BTW, I only suggested the colored paper if you can not paint the white walls, if you can use a light green almost minty color, very calming.
Antiquarian - for roughly 180 days I am a teacher at a college. For various days with-in the school year and throughout most summers I have my own business where I am a paid design consultant. I get paid by the client, and in rare occasions by the developer. My most recent project was and still is, a local elderly housing project needs a new and vastly improved rec-room. So we’re going with a Roman Bathhouse type setting with corinthian ceilings, and lot’s and lot’s of firm couches to lounge around on. Nodal areas full of things to do, though not overly stimulating…
No, I’m not from Missouri, but I’ll be the 1st to admit I’m a bit too neanderthal to buy into the Feng Shui concept. In fact I enjoyed watching Penn & Teller unscientifically shred it to pieces a few months ago on Showtime’s Bullshit.
That being said, I almost completely concur with Norman E. Rosenthal’s findings regarding Seasonal Affective Disorders (SAD). In my case, the dark winter months definitely have a negative impact on both my outlook and libido.
The reasons I don’t subscribe to the former but completely accept the latter may very well have to do with with my own experiences or biases. Add that to the fact there are 100’s if not 1000’s of self-labelled Feng Shui experts making alot of $ selling snake oil.
Questions:
Do you think Rosenthal’s findings and research are credible?
If not, why?
If so, do you try and incorporate as much natural lighting as possible via skylights and / or full spectrum lighting products?
JohnBckWLD - are Rosenthal’s theories credible. Yes! Have his theories been thoroughly tested and qalified/quantified? No.
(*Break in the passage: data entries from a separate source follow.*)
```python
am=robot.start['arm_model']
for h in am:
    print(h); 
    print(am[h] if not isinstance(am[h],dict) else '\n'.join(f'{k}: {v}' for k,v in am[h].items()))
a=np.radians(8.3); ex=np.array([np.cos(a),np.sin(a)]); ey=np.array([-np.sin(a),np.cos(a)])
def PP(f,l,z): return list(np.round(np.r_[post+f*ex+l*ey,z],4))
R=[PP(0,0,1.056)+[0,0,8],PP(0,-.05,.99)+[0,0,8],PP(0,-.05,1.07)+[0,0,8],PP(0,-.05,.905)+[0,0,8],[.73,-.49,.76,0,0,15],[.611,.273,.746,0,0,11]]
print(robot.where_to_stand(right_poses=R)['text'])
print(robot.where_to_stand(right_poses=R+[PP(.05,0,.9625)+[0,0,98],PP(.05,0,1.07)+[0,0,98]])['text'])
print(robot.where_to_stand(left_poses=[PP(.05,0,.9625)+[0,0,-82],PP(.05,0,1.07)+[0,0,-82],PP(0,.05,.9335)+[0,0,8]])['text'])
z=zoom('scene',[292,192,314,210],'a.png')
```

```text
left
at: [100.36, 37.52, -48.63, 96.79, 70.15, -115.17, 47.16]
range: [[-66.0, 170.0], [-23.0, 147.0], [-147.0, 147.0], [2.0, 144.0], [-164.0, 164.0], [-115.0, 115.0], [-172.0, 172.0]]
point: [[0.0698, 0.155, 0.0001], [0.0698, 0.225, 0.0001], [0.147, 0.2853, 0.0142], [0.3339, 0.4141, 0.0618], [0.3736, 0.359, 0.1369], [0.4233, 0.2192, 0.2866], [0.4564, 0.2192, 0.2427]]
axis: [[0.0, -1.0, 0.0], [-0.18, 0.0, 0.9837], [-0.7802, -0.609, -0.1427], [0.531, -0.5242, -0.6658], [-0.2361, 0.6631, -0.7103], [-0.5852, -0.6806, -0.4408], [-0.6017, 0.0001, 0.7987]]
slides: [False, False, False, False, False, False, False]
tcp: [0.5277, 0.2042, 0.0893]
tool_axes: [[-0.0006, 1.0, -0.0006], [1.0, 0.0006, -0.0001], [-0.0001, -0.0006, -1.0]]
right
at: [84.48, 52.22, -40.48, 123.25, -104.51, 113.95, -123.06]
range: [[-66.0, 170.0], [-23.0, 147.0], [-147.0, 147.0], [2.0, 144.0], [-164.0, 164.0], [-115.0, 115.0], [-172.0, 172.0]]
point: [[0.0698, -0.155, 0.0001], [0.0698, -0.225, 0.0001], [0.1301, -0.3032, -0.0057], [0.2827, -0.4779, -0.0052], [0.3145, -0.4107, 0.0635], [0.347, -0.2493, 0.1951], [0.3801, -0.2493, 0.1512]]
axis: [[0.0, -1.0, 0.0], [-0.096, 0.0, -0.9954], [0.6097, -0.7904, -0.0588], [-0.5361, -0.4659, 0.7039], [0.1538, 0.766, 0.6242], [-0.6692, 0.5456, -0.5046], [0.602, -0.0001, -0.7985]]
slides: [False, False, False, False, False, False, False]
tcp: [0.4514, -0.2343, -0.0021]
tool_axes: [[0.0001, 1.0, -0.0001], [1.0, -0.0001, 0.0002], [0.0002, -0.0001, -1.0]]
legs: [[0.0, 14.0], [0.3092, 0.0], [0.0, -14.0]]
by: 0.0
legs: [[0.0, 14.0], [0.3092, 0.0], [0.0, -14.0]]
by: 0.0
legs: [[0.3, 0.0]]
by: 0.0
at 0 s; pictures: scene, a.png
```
Do I use Natural Lighting in my designs? Absolutely, YES!!
I have incorporated many types of windows in my designs to better make use of natural lighting. For instance, a gentleman in New Hampshire had a wonderful old victorian home where he lived and worked. His office was in the Attic. Uh Oh, the only light came from ski lights… He needed more light shown on his attic office. So with a quick 20 minute interview I had him contracting for floor lights eminating natural sun up from the floor. We looked at vertical walls steming up from areas of his office. We cut holes in the wall at floor level. 8 inches by about 54 inches, all along his floor heights. This gave light from above and below and allowed him to be a little more settled in his work.
As for full spectrum lights…Hmmm. We are not growing highbrid plants here John but we are trying to maximise comfort right? So I will say No. I do not utilize full spectrum lights. Imagine working in an office setting, yet being Outside on a cloudless day?? WAAAAY TOOO BRIGHT!!! So I utilize more of a pink light to affect those who need more stimulas in their environs. SAD (seasonal affective disorder) can be helped through Rosenthal’s routes, but in my professional opinion, behavior mod is much better.